New Orleans, LA - On July 14, 2021, Mayor LaToya Cantrell issued a statement on the Louisiana Legislature to uphold Gov. John Bel Edwards’ veto of legislation that would ban transgender girls and women from participating in sports due to their gender identity.
"The fact is the legislature passed SB 156 despite having no evidence that participation by trans athletes has caused an issue in Louisiana, and in the face of the very real possibility of economic boycotts. New Orleans is a welcoming city, with no place for discrimination," he explained.
"We stand firmly with our trans brothers, sisters, and siblings against this hateful bill. Governor Edwards was right to veto SB 156 and we urge legislators to let that veto stand. To target children in this way is simply unconscionable. And as the Mayor of New Orleans, let me say this to the trans youth in our community: no matter what laws the legislature passes, you will always be loved and accepted here in New Orleans."
Lesbian, gay, bisexual, and transgender of Louisiana may face some legal challenges not experienced by non-LGBT residents. The bill, titled the Fairness in Women's Sports Act, aims to restrict transgender children and women from joining athletic teams or participating in sporting activities specifically designed for girls or women at elementary, secondary, and postsecondary schools.
Discrimination on account of sexual orientation and gender identity is prohibited in employment as a result of Bostock v. Clayton County, but not in the areas of housing, health care, education, credit or public accommodations.

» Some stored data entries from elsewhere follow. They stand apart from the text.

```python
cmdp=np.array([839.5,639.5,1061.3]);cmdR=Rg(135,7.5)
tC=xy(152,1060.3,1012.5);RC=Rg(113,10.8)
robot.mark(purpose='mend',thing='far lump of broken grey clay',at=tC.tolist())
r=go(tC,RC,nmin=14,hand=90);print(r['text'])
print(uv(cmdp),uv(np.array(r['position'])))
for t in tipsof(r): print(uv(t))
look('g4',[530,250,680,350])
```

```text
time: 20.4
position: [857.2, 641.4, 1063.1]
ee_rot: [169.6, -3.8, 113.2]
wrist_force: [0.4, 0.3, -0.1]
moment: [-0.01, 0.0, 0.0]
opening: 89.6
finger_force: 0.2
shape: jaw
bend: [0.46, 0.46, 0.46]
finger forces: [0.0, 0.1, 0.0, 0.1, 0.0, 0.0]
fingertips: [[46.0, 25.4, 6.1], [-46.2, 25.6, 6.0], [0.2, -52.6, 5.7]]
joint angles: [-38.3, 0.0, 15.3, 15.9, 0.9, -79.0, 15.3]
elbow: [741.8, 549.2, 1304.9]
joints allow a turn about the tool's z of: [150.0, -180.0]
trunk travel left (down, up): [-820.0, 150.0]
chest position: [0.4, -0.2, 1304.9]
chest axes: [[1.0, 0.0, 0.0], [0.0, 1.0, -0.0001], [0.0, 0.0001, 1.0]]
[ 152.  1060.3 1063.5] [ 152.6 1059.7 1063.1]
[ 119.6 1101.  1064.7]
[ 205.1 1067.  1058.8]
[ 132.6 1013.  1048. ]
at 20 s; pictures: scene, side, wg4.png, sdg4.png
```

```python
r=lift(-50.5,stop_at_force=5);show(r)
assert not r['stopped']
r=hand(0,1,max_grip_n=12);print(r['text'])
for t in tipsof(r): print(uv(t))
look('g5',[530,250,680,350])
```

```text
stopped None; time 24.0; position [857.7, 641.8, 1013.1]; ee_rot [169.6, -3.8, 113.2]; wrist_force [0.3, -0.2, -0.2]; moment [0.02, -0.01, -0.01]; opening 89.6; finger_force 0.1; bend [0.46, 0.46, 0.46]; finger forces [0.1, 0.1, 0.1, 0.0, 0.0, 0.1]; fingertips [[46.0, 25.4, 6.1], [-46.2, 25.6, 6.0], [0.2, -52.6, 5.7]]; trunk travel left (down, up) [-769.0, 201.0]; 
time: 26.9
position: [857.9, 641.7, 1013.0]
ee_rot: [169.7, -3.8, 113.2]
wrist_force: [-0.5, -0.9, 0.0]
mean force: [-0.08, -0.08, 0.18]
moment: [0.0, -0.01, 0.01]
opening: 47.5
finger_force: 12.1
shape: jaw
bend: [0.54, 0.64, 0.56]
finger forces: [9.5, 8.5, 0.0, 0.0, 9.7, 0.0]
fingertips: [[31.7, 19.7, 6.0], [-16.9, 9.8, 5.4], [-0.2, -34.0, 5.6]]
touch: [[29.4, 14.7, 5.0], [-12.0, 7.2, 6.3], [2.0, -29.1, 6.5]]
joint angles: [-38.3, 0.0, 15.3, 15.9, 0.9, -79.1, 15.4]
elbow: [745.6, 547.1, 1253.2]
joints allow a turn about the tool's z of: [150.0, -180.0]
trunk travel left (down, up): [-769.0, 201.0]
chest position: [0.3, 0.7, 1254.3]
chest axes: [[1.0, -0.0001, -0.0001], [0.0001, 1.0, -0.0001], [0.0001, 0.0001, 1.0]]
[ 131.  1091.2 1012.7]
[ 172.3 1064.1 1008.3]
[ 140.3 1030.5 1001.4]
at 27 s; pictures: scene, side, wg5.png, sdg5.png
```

“As I have said repeatedly when asked about this bill, discrimination is not a Louisiana value, and this bill was a solution in search of a problem that simply does not exist in Louisiana. Further, it would make life more difficult for transgender children, who are some of the most vulnerable Louisianans when it comes to issues of mental health. We should be looking for more ways to unite rather than divide our citizens. For these and for other reasons, I have vetoed the bill," stated Gov. Edwards.
Same-sex sexual activity is legal in Louisiana, and same-sex marriage has been recognized in the state since June 2015 as a result of the Supreme Court's decision in Obergefell v. Hodges.
A 2017 opinion poll from the Public Religion Research Institute showed that 63% of Louisiana residents supported anti-discrimination legislation protecting LGBT people.